São Luís Maria Grignion de Montfort é justamente considerado como aquele que melhor definiu o estado de inimizade que é o nosso nesta terra probatória. Veja como ele se expressa:

"...o diabo, sabendo bem que tem pouco tempo, e muito menos do que nunca, para perder as almas, redobra todos os dias seus esforços e combates: ele suscitará em breve cruéis perseguições e colocará terríveis armadilhas para os servos fiéis e os verdadeiros filhos de Maria, que ele tem mais dificuldade em superar do que os outros.

"É principalmente dessas últimas e cruéis perseguições do diabo, que aumentarão todos os dias até o reinado do Anticristo, que se deve entender esta primeira e célebre predição e maldição de Deus, pronunciada no paraíso terrestre contra a serpente. "Inimicitias ponam..." Jesus nunca fez e formou senão uma inimizade, mas irreconciliável, que durará e aumentará até o fim: é entre Maria, Sua digna Mãe, e o diabo; entre os filhos e servos da Santíssima Virgem e os filhos e servos de Lúcifer; de modo que o inimigo mais terrível que Deus fez contra o diabo é Maria...

"Deus não apenas colocou uma inimizade, mas inimizades, não apenas entre Maria e o demônio, mas entre a raça da Santíssima Virgem e a raça do demônio; ou seja, Deus colocou inimizades, antipatias e ódios secretos entre os verdadeiros filhos e servos da Santíssima Virgem e os filhos e escravos do diabo; eles não se amam mutuamente, não têm correspondência interior uns com os outros.

"Os filhos de Belial, os escravos de Satanás, os amigos do mundo (pois é a mesma coisa) sempre perseguiram até agora e perseguirão mais do que nunca aqueles que pertencem à Santíssima Virgem, assim como Caim perseguiu seu irmão Abel e Esaú seu irmão Jacó, que são as figuras dos réprobos e dos predestinados (Tratado da Verdadeira Devoção à Santíssima Virgem, capítulo 1 - Artigo II)."

Voltaremos frequentemente, nas linhas que se seguirão, ao combate necessário entre as duas cidades, ao confronto entre os dois corpos místicos, o de Cristo e o do Anticristo.

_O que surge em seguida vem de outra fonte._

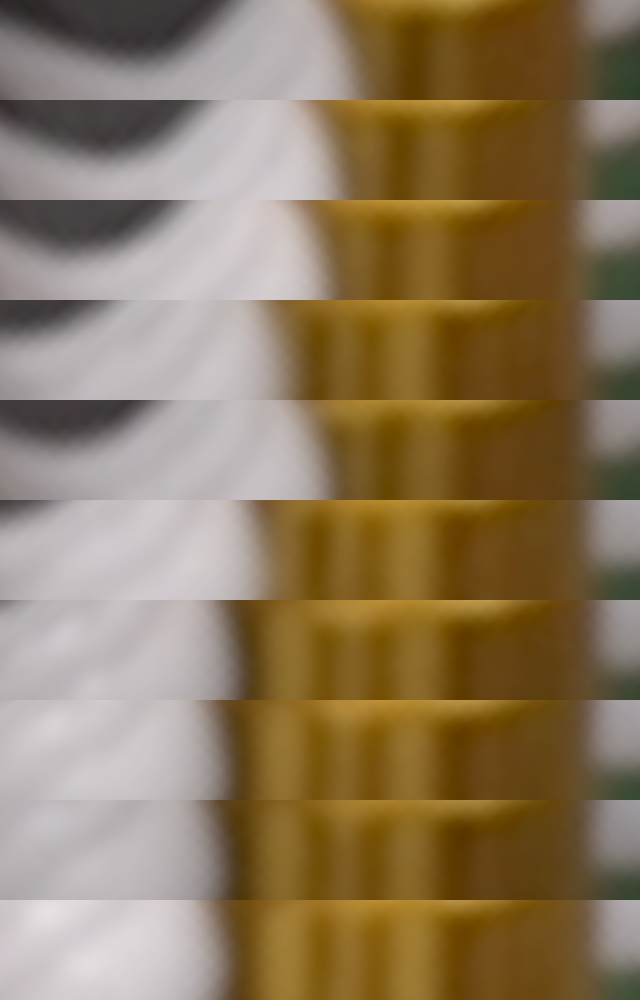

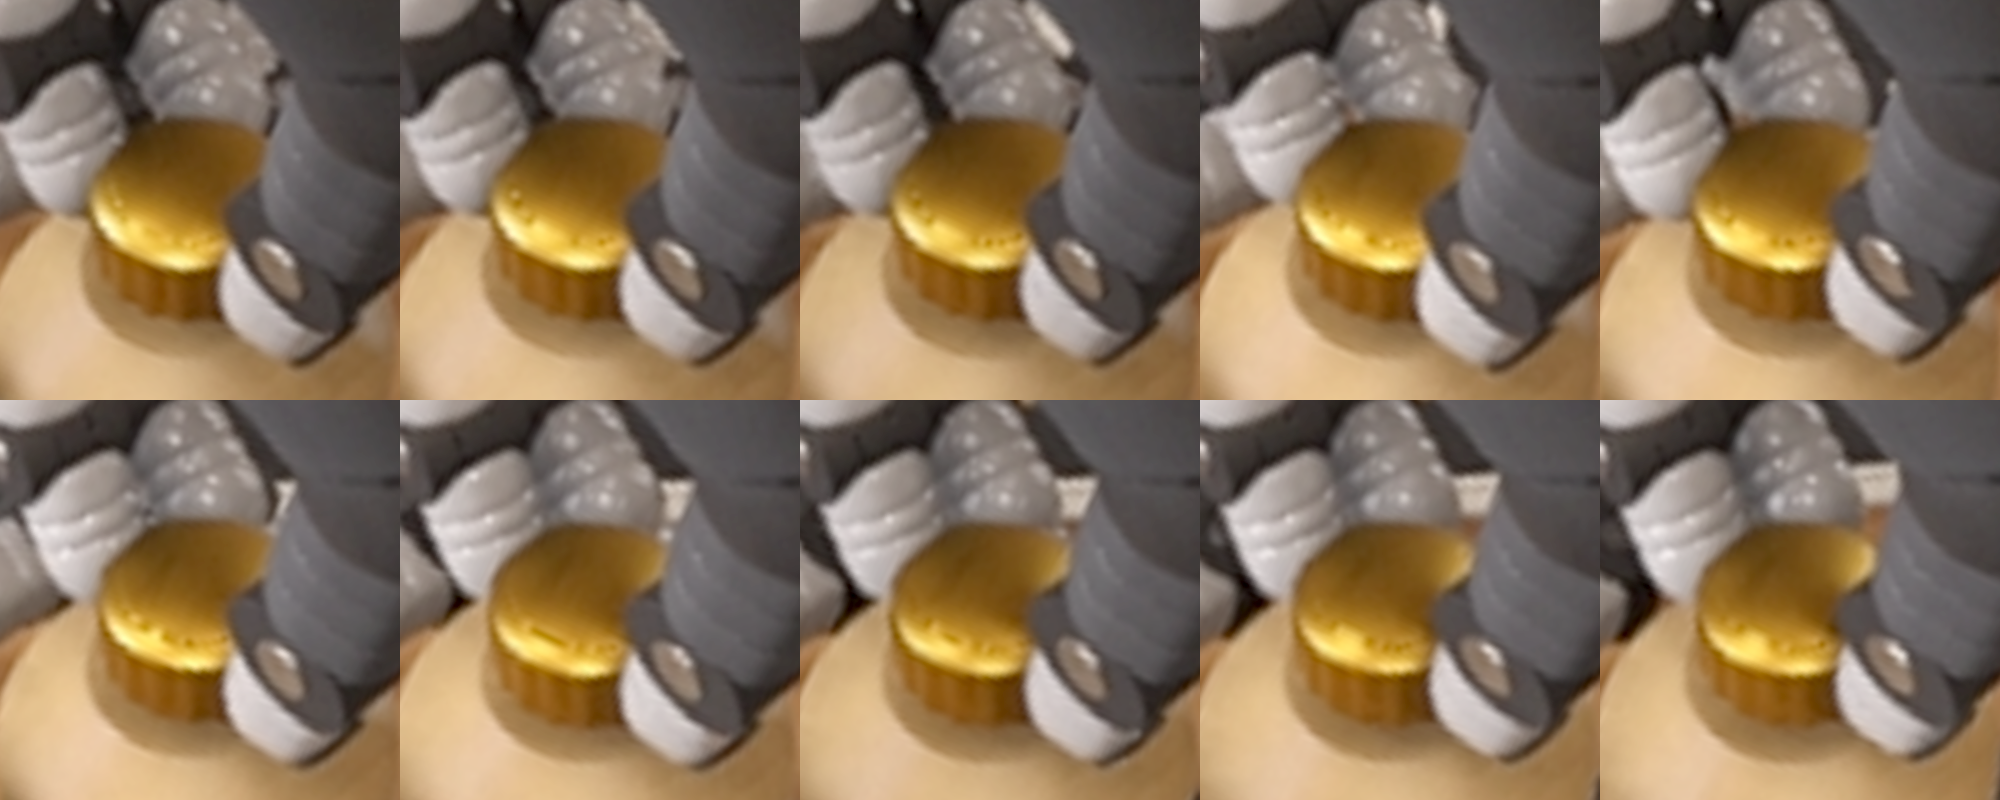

JESUS E BELIAL NÃO FORAM FEITOS PARA SE ABRAÇAREM, MAS PARA SE COMBATEREM. Conhecemos a fase final deste combate plurimilenar: é a destruição do Anticristo pelo Cristo ressuscitado e glorioso. É essa imagem que teremos constantemente em mente ao longo dessas reflexões. O servo precisa ter o orgulho de seu mestre. Servimos a um mestre vitorioso. Não se deve "pregar outra coisa senão a Cruz" (como diz São Paulo), mas é preciso pregar algo mais junto com a Cruz. Nossa fé repousa na Ressurreição de Nosso Senhor, vencedor da morte:

"Ubi est mors victoria tua" (I Cor. XV, 55). Morte, onde está a tua vitória?